Para llegar a Efraín Huerta hay que reconocer sus mejores poemas, sus ingredientes y, ante ellos, reconocer sus rodeos y caídas. No perdernos en el bosque de su poesía meramente reunida.
Para comenzar, descártense sus poemas cívicos, que hacían sonrojar incluso a la bandera soviética.
Resistamos el encanto de sus poemínimos: graciosa fiesta de globos y larga serie con unidad de tono y forma, pero que no son la máxima arte poética de Huerta. Son solo la más sistemática.
Sus dos mejores poemas deben guiarnos: “Declaración de odio” y “Avenida Juárez”. Huerta de aliento entero: una voz saliendo de una visión.
“Declaración de odio” —dirigido al Distrito Federal, perdón, Mexico City— es su cima. El mejor Huerta ocurre cuando es profeta: interpela a la ciudad y la condena. Ahí su aliento sacude lo que impreca y usa diversos tonos sin relajar su gravedad extrema.
Hacia el final, Huerta canta contra los poetas y “niños de la teoría” de la Ciudad de México, por sus “flojas virtudes de ocho sonetos diarios” y mascullar su tedio “especulando en libros ajenos a lo nuestro”.
En “Avenida Juárez” re–anuncia la ruina de la urbe y ve una patria corrompida por sí misma y Norteamérica, hasta quedar “con los oídos despedazados/ y una arrugada postal de Chapultepec/ entre los dedos”.
Este par de poemas son muy superiores al resto suyo y de sus coetáneos (allí, por cierto, critica a Contemporáneos). Son poemas alimentados por esa fuerza extraliteraria que separa a los poetas de los literatos.
Sus implicaciones políticas, intelectuales, culturales, literarias han sido ignoradas; es como si no fueran unas sublimes mentadas de madre.
Nuestra literatura está en crisis. Se tapó los oídos para no oír a este Huerta —o tampoco a Rulfo, Revueltas y Carrión—, cultivando el “estilo” y disimulando su alianza con el gobierno brutal.
La literatura mexicana se desinfló al no escuchar el dolor del pueblo ni el llamado a descolonizarse; a cambio, Octavio Paz fue izado. Amén.

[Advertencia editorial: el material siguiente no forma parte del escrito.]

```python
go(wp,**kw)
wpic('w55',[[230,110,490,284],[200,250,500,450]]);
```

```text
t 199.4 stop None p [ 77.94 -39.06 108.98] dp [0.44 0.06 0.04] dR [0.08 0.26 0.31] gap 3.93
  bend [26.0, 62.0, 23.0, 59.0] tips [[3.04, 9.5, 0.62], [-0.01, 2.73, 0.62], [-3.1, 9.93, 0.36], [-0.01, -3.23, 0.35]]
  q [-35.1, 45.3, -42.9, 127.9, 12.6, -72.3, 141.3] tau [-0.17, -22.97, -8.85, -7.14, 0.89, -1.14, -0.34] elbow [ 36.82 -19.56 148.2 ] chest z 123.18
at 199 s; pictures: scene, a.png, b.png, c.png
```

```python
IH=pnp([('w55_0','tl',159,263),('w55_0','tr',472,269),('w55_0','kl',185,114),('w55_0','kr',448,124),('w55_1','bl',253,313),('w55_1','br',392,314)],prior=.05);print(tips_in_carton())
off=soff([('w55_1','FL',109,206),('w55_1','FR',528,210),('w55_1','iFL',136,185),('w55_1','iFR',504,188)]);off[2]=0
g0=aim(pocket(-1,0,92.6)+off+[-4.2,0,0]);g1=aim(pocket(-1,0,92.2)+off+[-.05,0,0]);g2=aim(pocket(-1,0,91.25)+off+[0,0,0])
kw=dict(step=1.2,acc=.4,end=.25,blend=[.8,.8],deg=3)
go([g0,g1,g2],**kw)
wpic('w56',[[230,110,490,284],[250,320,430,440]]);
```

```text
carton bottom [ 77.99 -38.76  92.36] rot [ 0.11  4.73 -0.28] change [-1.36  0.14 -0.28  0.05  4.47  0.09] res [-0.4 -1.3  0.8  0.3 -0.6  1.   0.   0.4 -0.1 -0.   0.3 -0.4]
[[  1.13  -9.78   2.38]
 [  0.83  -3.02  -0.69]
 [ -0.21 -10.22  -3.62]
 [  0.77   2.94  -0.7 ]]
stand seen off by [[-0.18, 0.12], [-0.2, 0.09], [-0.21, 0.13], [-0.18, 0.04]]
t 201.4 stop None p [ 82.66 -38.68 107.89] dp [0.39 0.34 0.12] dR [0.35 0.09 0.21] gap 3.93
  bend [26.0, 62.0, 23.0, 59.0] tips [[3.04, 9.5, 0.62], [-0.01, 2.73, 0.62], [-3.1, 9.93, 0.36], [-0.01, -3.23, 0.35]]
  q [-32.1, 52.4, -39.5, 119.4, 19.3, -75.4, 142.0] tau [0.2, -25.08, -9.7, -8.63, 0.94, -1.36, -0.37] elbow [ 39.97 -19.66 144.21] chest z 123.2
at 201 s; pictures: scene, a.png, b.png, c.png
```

El problema de Huerta fue distraerse con oratorias doctrinarias, poemas derivativos y declaraciones de amores menores. Escribir no desde una visión sino desde vocabularios, idealizaciones y retratos inmediatos.
Huerta debió trabajar solo hacia dos libros: la reunión iracunda de sus poemas de visión y llaga, y sus poemínimos. La primera serie está dispersa entre sus libros; los poemínimos, en cambio, son vecinos.
Añadamos a la primera serie El Tajín, una poética que describe el drama de su voz al perder la conexión con la visión (que ata pasado y futuro comunales: el alba). Ahí están las claves de sus éxtasis y bajones; es un poema peligroso: taja poesía y violencia de su final poder regenerativo.
Para llegar a Huerta hay que identificar los altibajos, la tajadura y entender la honda relación de su mayor voz con la profecía.